基本的な考え方は、水星が「逆行」しているとき、ものごとが普段より計画どおりに進まないというものだ。たとえば乗り継ぎができなかったり、遅れたり、キャンセルされたり。
占星術師と天文学者の間で、水星の運動(あるいは見かけの運動)と、2つ離れた惑星に住む人間たちの日常生活で起きる出来事との関係について、一致を見ることは考えにくいが、水星が逆行していることの意味については、事実上意見が一致している。
「惑星が逆行していると私たちがいうとき、それは地球から見て、惑星が空を横切る運動が、一定期間、毎夜、いつもの方向とは逆になることを意味しています」と、宇宙科学機関である惑星協会のケイト・ハウウェルズは説明する。
天文学者の用語は「見かけの逆行運動(apparent retrograde motion)」であり、それは水星が実際に運動方向を変えるわけではないからだ。実際には、2つの惑星が太陽を周回する中で、動いている水星が、よりゆっくりと動いている地球を追い越すことによる、観点の問題だ。
結果として水星は、空を逆方向に横断していくように見えるが、現実には、水星が周回する軌道が太陽にずっと近くて短いために、地球を追い越しているだけだ。

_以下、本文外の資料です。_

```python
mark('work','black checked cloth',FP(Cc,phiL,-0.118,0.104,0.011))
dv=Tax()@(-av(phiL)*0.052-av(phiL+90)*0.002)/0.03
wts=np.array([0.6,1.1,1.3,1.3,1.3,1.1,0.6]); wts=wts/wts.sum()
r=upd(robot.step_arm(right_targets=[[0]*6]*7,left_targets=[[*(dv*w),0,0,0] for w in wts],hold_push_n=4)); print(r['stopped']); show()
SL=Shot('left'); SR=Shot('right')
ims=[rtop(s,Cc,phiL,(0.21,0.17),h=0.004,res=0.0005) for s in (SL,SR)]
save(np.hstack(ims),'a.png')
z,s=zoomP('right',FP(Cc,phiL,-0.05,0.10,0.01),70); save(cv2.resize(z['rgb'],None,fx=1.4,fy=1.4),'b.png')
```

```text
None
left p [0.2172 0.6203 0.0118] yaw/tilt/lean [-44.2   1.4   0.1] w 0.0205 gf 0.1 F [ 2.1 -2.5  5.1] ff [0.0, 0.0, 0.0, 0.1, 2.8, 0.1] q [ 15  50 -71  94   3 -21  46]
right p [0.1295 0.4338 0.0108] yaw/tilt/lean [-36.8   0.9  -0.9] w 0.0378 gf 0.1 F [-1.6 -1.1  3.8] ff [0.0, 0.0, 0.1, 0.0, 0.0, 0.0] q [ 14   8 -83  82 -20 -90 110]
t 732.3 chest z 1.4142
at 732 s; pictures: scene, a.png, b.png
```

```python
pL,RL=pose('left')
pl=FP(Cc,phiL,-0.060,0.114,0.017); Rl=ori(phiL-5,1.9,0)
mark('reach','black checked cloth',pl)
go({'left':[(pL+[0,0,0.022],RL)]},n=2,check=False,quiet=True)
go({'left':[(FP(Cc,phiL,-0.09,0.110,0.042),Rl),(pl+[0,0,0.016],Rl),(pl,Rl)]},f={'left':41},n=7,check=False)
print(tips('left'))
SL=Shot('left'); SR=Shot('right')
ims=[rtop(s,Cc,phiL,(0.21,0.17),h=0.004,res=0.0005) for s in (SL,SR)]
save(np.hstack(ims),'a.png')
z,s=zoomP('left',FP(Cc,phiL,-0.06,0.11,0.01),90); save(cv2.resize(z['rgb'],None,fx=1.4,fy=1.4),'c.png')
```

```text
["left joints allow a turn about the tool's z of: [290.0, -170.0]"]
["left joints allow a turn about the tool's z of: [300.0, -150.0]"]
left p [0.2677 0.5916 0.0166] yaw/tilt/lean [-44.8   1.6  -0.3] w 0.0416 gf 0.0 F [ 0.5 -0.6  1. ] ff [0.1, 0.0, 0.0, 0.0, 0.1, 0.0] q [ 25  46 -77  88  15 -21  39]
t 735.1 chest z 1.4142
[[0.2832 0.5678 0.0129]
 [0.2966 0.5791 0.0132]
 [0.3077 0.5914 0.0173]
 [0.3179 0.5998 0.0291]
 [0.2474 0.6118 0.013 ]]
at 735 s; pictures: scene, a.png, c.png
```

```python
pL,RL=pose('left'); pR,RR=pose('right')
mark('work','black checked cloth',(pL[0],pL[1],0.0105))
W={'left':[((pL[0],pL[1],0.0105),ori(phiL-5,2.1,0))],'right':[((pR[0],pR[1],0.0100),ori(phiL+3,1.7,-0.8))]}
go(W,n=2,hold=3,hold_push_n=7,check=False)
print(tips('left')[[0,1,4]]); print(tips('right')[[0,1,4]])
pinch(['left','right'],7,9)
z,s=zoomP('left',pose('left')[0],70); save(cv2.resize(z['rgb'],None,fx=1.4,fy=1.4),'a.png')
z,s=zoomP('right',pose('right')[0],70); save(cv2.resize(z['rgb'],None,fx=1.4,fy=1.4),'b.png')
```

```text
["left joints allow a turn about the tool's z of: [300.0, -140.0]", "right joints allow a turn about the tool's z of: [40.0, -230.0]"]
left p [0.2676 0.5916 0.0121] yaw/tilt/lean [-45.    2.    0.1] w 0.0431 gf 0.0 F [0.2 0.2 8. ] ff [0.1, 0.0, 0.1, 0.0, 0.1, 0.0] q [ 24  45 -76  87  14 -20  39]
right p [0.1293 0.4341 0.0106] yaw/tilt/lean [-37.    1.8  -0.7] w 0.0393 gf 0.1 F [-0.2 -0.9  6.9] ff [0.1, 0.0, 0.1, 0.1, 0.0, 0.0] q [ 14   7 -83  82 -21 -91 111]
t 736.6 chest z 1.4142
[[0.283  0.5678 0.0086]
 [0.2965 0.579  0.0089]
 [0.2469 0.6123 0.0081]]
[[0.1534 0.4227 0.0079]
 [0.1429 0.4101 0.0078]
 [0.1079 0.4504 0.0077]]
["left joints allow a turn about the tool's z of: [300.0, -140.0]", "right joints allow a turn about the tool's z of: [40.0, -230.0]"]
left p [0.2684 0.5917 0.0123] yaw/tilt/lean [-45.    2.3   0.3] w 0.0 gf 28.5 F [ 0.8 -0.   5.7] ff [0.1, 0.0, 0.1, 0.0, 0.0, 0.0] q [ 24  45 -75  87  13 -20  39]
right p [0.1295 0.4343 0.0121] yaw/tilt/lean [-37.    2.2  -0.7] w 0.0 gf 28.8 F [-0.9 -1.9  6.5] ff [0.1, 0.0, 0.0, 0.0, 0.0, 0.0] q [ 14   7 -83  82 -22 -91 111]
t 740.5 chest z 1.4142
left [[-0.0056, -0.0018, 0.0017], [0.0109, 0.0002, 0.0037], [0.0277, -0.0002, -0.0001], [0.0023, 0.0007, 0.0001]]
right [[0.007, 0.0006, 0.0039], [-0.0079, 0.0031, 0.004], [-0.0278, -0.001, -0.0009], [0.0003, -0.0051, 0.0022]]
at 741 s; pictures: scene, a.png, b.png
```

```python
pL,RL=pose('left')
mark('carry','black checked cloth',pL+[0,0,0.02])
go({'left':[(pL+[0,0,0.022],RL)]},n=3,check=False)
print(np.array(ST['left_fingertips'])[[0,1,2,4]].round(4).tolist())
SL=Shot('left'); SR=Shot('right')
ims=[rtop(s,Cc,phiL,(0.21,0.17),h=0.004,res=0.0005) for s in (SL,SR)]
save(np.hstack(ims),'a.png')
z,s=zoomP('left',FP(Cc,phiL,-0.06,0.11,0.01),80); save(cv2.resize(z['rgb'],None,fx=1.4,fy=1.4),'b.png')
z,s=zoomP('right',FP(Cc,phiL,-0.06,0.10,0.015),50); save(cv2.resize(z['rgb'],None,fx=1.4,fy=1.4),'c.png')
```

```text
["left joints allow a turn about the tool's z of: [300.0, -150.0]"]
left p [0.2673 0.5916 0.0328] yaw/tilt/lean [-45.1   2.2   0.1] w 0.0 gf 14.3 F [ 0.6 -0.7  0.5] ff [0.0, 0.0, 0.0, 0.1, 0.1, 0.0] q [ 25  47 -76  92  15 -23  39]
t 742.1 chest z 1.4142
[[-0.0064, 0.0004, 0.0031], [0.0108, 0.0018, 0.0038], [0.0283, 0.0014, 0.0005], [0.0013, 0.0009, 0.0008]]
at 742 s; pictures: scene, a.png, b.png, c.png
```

The astronomical explanation for Mercury's retrograde motion in our skies: the inner planet appears to retrace its steps a few times per year. Every planet does this, every year. In fact, there is a planet in retrograde for 75% of 2020 (so, it's not unusual) pic.twitter.com/HBHThq475i
— Dr James O'Donoghue 🪐 (@physicsJ) July 12, 2020
この事象は思ったより頻繁に起きている。水星の軌道周期は、地球の365日に対してわずか約88日なので、水星が見かけの逆行運動をする現象は1年に3~4回起きる。